É um exemplo das restrições localizadas, em Inglaterra, para reduzir os números de casos de Covid-19, mas até agora, não se conseguiu controlar o vírus.

Os locais não estão otimistas.

"Manter todos confinados para que os números fiquem bem...Assim que as pessoas começarem a misturar-se outra vez, os número vão voltar a subir, a menos que haja uma cura milagrosa", diz uma inglesa.

Cardife, no País de Gales, está em confinamento.

Durante a última semana, os bares, ginásios e lojas não essenciais foram encerrados.

Os habitantes locais questionam a eficácia da medida, como confirma um galês.

"Parece que Westminster está a usar o disjuntor de circuito de fogo tipo galês - seja lá como lhe chamam - é quase como se fosse uma experiência para ver se vai funcionar em todo o Reino Unido".

Ouve-se a mesma queixa em Manchester. O presidente da Câmara Municipal disse que o norte de Inglaterra estava a ser tratado como o canário na mina de carvão.

As restrições localizadas reacenderam uma velha divisão entre o norte e o sul de Inglaterra.

Em Londres as regras mais restritivas obrigam ao encerramento dos estabelecimentos às 22 horas.

O jornalista da euronews, Tadhg Enright, relata:

"As últimas investigações sugerem que 100.000 pessoas em Inglaterra ficam infetadas com Covid-19, diariamente.
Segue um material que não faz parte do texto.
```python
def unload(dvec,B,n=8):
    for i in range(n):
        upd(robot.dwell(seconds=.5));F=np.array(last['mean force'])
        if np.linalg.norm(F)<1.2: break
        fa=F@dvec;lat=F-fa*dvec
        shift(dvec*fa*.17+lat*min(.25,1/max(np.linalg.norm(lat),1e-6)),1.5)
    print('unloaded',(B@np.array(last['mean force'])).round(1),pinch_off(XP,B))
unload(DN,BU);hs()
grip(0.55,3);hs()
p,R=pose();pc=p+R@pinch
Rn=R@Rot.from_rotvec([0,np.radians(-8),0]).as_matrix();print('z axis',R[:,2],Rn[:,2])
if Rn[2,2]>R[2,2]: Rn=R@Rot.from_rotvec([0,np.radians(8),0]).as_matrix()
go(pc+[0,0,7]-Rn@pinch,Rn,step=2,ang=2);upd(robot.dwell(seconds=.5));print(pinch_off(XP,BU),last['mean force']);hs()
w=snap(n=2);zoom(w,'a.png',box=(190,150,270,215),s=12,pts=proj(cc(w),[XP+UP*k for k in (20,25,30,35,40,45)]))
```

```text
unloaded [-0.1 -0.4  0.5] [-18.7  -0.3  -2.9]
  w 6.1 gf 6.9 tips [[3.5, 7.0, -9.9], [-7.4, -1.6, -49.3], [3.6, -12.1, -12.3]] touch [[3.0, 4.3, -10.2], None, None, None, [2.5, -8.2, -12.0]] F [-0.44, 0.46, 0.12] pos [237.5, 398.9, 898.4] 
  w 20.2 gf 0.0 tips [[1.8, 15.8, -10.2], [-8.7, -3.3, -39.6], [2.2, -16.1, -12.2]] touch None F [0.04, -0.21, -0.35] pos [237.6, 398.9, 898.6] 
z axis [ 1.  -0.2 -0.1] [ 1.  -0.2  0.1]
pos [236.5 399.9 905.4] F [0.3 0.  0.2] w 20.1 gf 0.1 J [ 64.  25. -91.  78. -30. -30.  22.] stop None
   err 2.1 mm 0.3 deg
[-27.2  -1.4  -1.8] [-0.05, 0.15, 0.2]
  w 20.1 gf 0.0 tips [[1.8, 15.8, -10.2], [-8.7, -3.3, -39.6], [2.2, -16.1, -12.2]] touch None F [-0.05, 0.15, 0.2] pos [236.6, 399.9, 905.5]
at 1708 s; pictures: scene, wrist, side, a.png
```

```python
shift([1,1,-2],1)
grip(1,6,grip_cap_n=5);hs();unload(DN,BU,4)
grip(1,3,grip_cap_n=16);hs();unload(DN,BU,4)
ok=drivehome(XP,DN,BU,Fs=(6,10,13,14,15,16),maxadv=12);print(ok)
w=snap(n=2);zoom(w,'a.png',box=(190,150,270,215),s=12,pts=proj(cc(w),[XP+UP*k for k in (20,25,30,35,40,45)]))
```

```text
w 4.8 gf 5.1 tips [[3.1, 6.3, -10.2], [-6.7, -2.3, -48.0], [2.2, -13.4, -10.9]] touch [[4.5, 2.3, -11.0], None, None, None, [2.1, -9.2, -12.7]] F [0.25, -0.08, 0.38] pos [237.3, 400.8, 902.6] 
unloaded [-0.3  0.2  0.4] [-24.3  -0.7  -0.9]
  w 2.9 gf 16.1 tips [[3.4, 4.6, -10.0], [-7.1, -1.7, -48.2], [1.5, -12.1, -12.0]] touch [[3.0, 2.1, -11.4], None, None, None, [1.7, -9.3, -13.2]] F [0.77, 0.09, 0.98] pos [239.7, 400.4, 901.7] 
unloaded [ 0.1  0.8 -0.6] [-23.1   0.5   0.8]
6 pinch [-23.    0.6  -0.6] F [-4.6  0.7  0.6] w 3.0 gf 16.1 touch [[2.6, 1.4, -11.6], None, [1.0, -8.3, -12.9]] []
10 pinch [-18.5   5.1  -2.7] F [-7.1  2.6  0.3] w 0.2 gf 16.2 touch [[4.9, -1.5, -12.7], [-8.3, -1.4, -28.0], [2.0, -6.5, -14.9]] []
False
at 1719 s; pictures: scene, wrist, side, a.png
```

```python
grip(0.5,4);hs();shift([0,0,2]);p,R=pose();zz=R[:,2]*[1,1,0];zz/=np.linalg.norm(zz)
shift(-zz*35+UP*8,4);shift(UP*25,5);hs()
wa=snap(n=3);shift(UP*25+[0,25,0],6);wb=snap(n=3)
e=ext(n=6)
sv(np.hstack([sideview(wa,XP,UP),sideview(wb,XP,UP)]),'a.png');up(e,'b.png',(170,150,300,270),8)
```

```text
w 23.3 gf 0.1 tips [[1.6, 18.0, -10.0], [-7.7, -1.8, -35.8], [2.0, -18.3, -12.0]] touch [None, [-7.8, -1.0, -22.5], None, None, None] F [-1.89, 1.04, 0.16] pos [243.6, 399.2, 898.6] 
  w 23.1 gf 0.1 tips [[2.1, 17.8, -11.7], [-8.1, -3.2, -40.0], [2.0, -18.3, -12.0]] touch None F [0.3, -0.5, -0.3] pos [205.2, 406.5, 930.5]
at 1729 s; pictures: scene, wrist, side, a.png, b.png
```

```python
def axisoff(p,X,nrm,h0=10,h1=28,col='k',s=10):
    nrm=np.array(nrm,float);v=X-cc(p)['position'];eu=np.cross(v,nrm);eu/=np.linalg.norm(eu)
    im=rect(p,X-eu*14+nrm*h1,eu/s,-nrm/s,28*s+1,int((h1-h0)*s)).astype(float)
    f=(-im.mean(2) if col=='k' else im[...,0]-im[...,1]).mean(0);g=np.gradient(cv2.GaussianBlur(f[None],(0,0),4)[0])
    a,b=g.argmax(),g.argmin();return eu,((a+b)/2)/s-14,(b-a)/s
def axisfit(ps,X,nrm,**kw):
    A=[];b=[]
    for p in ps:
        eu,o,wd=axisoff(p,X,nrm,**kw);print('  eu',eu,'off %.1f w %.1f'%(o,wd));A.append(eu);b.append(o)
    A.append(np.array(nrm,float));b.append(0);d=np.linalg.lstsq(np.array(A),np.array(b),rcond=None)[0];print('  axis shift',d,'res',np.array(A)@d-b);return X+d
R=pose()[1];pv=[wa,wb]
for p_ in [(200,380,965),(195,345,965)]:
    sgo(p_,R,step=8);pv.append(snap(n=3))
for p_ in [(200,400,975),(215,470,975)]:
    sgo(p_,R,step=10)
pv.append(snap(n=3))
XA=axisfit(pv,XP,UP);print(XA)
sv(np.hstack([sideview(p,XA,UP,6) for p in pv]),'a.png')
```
Tendo ido a um pub no fim de semana, ficou claro que as regras não estavam a ser cumpridas. Famílias diferentes continuavam a misturar-se no interior".

Os conselheiros científicos do Governo avisaram, há mais de um mês, que era necessário um novo confinamento a nível nacional.

A retórica do primeiro-ministro Boris Johnson sugere que ele se opõe veementemente a essa ideia.

Em França e na Alemanha renovam-se confinamentos... Os britânicos olham para o continente e interrogam-se se terão, também, de seguir o mesmo rumo.

O médico Hilary Jones acredita que "se apenas se instiga meias medidas, não se controla de todo o vírus".

Questionado se o Reino Unido voltará ao confinamento, Jones responde que receia que sim "porque não se está a controlar o número de casos de forma adequada e suficientemente rápida. Ainda estão a aumentar".

O Governo diz ser muito cedo para medir o impacto das restrições localizadas.

Muitos receiam que, se for necessária uma mudança de política, esta venha demasiado tarde para salvar muitas vidas.